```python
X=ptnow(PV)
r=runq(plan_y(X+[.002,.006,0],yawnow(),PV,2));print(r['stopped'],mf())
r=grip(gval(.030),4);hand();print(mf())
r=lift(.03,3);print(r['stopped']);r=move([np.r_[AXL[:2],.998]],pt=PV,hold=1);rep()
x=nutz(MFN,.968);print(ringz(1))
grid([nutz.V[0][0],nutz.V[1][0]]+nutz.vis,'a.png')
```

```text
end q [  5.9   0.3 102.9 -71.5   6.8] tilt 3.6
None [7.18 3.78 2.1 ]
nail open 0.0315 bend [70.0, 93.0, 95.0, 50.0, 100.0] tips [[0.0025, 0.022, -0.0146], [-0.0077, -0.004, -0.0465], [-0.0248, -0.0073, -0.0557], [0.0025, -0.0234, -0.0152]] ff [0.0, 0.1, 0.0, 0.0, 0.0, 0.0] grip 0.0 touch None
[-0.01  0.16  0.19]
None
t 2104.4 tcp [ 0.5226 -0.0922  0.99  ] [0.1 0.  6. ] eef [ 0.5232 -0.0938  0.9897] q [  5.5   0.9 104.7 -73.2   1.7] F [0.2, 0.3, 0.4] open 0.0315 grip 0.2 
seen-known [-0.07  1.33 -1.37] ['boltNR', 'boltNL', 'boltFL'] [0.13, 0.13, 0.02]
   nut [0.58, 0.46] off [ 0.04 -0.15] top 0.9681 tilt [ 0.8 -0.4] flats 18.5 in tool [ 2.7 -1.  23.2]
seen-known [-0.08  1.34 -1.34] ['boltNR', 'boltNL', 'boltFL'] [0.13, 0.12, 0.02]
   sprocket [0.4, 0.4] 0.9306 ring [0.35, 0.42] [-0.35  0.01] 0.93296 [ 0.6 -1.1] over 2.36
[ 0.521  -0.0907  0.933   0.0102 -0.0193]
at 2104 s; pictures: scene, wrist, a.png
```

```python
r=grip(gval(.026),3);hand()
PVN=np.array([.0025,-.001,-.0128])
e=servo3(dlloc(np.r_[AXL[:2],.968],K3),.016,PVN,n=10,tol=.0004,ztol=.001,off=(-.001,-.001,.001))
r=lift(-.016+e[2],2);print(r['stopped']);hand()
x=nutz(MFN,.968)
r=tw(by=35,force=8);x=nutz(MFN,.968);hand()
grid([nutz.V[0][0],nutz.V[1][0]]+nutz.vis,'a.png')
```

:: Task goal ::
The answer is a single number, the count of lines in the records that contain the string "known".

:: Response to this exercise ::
2